My Lords, I have some questions and rather a strong comment. It is clearly convenient that we do not diverge too far from the existing European regulations. I should like to ask whether there is much divergence. There is a good deal of reference here to the World Wide Web Consortium, which attempts to set the standards. It is an interesting body, not entirely intergovernmental, and operates, I assume, by consensus. Are the Government entirely happy with the way in which the World Wide Web Consortium operates, or are there any problems? I know that the Government are concerned about rising Chinese influence within the World Wide Web Consortium.
Do the standards that the United States, for example, sets in this particularly technical area differ considerably from those set within the European Union? One of the challenges that we face in reshaping our regulatory patterns as we leave the European Union is how far we simply follow the United States instead or whether we continue to keep as close as possible to the European Union. I note in this area that a high proportion of British citizens who retire overseas retire within the European Union. If we are looking at something relevant to the disabled and the elderly, therefore, it would make a great deal of difference to ensure that we do not diverge too far from the European Union.
My final comment and objection draws on the Secondary Legislation Scrutiny Committee comment that the proposals move down from legislative processes to administrative purposes. This, after all, is something that the Government are doing across a whole range of legislation: lessening the ability of Parliament to scrutinise, lessening accountability to Parliament and, indeed, as a number of the Minister’s right-wing colleagues mentioned in the Northern Ireland protocol debate earlier this week, asserting executive sovereignty against parliamentary sovereignty.
I suspect the Minister is among those unhappy with this trend. I should like him to take back to his colleagues that, given the extent of this gradual slide towards lessening parliamentary accountability and giving greater ministerial discretion across the board— something we are also dealing with in the Procurement Bill and a number of other Bills before the House—there will come a point when the House stands up and objects to SIs. I will take back to my party group whether, if it comes before the House, we should draw the attention of the House to this element of reducing parliamentary scrutiny. There is behind these technical and entirely suitable regulations a larger constitutional issue of how we maintain parliamentary democracy, rather than executive government, in this country.
My Lords, I welcome these regulations and congratulate my noble friend the Minister on the manner in which he introduced them to the Grand Committee. In essence, the regulations take us from the European standards, EAS, to the Web3 standards, IWAS. For the convenience of the Grand Committee, when my noble friend responds, perhaps he could set out some of the material differences, as he sees them, between EAS and IWAS to bring some clarity to this matter.

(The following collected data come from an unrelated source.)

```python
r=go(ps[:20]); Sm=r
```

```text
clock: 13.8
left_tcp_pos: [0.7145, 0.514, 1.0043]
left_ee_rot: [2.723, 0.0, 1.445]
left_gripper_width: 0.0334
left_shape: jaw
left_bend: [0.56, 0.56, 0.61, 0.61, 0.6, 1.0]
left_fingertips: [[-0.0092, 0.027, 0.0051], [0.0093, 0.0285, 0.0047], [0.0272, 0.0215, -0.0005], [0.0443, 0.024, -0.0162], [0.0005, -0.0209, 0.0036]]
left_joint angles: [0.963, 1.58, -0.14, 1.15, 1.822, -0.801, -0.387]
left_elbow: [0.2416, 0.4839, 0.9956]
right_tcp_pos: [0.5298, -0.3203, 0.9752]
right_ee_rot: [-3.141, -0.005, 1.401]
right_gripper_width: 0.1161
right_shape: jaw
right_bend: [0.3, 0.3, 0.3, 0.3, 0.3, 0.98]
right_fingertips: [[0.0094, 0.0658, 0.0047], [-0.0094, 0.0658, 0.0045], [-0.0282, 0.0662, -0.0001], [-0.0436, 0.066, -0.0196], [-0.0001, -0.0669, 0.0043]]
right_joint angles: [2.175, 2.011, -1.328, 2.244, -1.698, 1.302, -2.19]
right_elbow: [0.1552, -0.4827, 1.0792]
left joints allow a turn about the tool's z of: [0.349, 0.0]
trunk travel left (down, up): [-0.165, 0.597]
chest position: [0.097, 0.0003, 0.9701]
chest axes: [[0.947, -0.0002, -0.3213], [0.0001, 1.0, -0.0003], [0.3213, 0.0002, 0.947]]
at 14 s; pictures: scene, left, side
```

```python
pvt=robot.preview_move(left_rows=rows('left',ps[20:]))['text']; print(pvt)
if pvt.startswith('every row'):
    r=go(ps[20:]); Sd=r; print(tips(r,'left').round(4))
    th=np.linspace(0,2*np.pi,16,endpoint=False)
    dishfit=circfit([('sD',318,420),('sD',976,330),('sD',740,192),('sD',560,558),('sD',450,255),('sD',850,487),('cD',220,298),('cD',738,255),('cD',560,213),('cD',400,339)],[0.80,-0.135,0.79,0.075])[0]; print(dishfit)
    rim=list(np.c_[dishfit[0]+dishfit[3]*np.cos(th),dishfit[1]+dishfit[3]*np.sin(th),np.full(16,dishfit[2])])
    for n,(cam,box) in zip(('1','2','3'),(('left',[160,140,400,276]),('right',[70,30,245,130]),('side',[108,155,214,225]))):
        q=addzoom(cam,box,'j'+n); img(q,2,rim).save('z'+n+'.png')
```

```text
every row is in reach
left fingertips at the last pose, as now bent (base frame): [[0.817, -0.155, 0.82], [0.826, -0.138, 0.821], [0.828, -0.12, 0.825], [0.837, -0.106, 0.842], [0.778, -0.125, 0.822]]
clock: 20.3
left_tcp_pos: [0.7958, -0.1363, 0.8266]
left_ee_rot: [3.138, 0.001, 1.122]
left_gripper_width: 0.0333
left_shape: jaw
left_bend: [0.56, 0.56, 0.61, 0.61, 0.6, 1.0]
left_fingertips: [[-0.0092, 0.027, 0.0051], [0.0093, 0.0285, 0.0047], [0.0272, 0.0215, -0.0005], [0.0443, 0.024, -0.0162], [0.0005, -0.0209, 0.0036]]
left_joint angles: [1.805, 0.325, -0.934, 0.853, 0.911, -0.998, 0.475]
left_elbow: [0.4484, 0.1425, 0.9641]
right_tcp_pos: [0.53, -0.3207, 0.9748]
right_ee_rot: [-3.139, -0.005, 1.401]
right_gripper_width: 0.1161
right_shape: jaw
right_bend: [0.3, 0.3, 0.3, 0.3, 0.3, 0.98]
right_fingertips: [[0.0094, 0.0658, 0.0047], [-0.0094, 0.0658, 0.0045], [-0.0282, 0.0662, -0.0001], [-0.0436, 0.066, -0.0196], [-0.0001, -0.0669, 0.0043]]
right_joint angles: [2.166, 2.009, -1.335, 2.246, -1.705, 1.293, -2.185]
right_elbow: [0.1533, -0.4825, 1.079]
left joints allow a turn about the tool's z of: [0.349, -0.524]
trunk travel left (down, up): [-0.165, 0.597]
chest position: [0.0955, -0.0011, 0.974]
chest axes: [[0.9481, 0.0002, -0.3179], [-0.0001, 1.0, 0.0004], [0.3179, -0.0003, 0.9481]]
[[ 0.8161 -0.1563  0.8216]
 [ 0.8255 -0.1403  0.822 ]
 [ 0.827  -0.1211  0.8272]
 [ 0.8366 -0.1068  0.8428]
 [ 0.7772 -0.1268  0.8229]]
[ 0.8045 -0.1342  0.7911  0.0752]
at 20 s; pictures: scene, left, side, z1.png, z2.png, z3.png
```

He rightly commented on the monitoring done by the GDS and the report published at the end of 2021. In that report, 612 public websites were sampled: 593 with a light touch, 19 more in depth. Does the Minister believe that this is the right level of scrutiny and assessment of public sector websites, and that going into only 19 in more depth is the right means of getting a clear picture of what is going on out there? Some 90% of the websites have an accessibility statement but only 7% of those sampled had what should have been in that accessibility statement. There is a clear departure there. Can he say whether the EHRC is playing a full role in this and whether he would envisage greater involvement by the EHRC in this process?
Some 19 years ago, when I was at the Disability Rights Commission, I was involved in the first formal investigation into UK websites. It was an important piece of work then but multiple times more important in 2022. In this area, we considered not just websites but mobile applications because what we get from technology is the potential inclusion, empowerment and enablement of disabled people given what the technology is capable of doing. Equally, however, technology can exclude and discriminate if it is not produced and constructed while rooted in being inclusive by design.
It is understandable why it has taken the country years to enable buildings such as Parliament—that is, a physical building—to become accessible for disabled people. It is desperately unfortunate when we see inaccessible steps, if you will, being built in cyberspace when, in many ways, we are starting from a greenfield site. If everything across the public and private sectors was predicated on inclusive design, there would be no issues here. Does my noble friend the Minister believe that more needs to be done across this area, with a greater understanding across Whitehall, to grasp what it really means to begin and run all this through that conception of “inclusive by design”? Does he agree that inclusion leads to innovation, empowerment, engagement and enablement, by which I mean human-led technology enabling all the talent that we have in this country? In many ways, there could preciously be a more important time for us to focus on this.